The uplift is created by the windflow reducing pressure across the roof area like the air movement over an aeroplane wing providing lift.

While the primary requirement for a heavyweight roof is to support the weight (downward load) of the roof, for a lightweight roof, it is to resist uplift.

Figure 1 Wind forces on a building for a roof pitch generally 35° or less (top) or 35° or more (bottom).

Fixing top plates to resist uplift

Resistance to uplift is provided by the connection of the:

  • top plates supporting roof framing to wall studs
  • rafters/trusses to the top plate
  • purlins to rafter/top chord of truss.

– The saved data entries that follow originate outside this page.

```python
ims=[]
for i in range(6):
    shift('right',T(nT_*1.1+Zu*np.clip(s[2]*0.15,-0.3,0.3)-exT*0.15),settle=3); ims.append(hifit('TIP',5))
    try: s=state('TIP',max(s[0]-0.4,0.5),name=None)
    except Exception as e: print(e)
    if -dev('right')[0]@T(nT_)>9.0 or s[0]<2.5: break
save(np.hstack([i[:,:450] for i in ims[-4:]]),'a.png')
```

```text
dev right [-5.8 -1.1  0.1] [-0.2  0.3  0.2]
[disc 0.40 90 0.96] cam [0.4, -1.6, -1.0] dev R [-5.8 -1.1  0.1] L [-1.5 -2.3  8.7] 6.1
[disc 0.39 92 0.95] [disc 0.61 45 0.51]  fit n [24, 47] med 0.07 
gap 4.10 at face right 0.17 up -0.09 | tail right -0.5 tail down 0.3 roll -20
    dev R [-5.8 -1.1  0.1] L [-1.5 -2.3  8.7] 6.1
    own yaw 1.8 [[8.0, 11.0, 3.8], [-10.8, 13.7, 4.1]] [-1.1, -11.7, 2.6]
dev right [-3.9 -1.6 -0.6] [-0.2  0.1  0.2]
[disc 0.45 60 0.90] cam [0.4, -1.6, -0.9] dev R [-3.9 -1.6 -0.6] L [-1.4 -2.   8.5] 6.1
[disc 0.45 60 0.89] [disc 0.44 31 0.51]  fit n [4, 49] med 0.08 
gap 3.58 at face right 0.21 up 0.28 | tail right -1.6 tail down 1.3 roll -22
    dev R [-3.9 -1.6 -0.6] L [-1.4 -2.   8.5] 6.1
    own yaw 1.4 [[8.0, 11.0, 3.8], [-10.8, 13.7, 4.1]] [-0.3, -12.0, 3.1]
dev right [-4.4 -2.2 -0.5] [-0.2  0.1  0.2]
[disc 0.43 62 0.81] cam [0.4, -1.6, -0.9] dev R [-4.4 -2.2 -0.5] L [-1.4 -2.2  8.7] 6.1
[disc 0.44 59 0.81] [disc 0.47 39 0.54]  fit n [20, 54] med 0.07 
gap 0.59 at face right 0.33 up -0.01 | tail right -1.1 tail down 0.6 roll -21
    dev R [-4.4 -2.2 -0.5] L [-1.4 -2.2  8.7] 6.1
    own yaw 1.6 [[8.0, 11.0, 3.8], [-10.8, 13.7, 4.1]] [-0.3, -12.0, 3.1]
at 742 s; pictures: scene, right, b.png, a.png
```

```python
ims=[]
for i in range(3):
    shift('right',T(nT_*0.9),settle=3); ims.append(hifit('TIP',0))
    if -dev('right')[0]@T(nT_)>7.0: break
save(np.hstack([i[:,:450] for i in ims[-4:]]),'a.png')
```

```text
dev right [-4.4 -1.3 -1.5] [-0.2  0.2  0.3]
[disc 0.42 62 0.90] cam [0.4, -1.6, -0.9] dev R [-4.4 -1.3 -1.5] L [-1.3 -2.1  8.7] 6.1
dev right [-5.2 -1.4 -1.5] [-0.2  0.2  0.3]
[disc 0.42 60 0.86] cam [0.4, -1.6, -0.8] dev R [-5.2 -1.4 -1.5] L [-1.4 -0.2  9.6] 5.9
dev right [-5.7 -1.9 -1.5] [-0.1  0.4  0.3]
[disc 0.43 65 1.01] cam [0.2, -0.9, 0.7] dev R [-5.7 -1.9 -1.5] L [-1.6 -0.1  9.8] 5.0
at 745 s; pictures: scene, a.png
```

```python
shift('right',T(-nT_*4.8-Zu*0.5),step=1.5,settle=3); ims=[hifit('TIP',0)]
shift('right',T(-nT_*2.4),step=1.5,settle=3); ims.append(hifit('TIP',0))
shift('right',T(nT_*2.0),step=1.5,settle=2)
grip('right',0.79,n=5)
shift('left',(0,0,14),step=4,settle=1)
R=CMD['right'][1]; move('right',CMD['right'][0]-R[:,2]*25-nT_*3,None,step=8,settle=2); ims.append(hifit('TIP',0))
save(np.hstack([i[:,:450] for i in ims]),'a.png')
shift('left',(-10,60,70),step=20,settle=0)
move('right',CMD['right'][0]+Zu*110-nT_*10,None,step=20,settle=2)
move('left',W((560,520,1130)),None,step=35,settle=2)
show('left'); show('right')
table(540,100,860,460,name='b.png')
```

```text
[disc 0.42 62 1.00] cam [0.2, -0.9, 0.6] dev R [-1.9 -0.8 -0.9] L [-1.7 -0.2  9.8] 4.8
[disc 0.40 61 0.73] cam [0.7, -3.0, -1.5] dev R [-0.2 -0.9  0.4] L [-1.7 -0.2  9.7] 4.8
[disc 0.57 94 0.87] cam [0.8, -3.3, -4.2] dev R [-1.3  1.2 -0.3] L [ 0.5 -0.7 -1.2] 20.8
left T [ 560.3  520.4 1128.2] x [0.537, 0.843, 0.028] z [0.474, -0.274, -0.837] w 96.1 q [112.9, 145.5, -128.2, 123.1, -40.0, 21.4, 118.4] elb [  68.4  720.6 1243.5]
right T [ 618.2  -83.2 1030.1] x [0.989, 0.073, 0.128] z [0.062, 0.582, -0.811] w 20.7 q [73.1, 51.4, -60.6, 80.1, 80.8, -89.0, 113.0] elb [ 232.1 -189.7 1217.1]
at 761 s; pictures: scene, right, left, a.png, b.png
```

Top plate connections are described in NZS 3604:2011 Timber-framed buildings paragraph 8.7.6 and Table 8.18. Table 8.18 sets out the top plate to stud fixing capacity requirements based on wind zone, the rafter or truss spacing of the roof and the loaded dimension of the wall. The table gives two fixing types:

  • Type A – 0.7 kN fixing capacity, achieved by using two 90 × 3.15 mm end nails
  • Type B – 4.7 kN fixing capacity, achieved by using two 90 × 3.15 mm end nails and two wire dogs.

Alternative fixing types that meet the fixing capacity requirements can be used.

Before a heavy roof is replaced, the fixing capacity requirements for a lightweight roof should be determined from Table 8.18.

Roof framing to top plate connections

Lintel resistance to uplift is described in NZS 3604:2011 paragraph 8.6.1.8 and Figure 8.12. Paragraph 8.6.1.8 requires that, where lintels are required to be secured against uplift as per Table 8.14, fixings should be as shown in Figure 8.12 and consist of 25 × 1 mm straps with six 30 × 2.5 mm nails at each end of the lintel to the adjacent trimming studs.

Trimming studs must similarly be fixed to the floor framing. An alternative 7.5 kN capacity fixing in tension along the line of the trimming stud is also permitted.

Providing additional fixing capacity

Having calculated the fixing capacity requirements against uplift, determining the existing fixing capacity may be difficult. There may also be practical issues with providing additional fixings as described in NZS 3604:2011, such as installing steel straps where external cladding is in place.

In these situations, adding screw fixings into each stud adjacent to a rafter or truss through the top plate and into each trimming stud. The screw fixings should consist of two type 17, 100 mm long, 14-gauge, self-drilling screws. Alternatively, proprietary stud to top plate fixings that comply with section 8 of NZS 3604:2011 are also available.

Purlin span, spacing and fixing

Older clay or concrete roofs may use 20 × 20 mm battens over rafters spaced at around 400 mm, while more recent tiles are installed over:

  • 25 × 50 mm battens at 450 mm maximum span
  • 40 × 50 mm battens at 600 mm maximum span
  • 50 × 50 mm battens at 900 mm maximum span.

Long-run profiled metal roofing is typically installed over 70 × 45 mm or 90 × 45 mm purlins at 900–1200 mm centres with a maximum span of 1200 mm.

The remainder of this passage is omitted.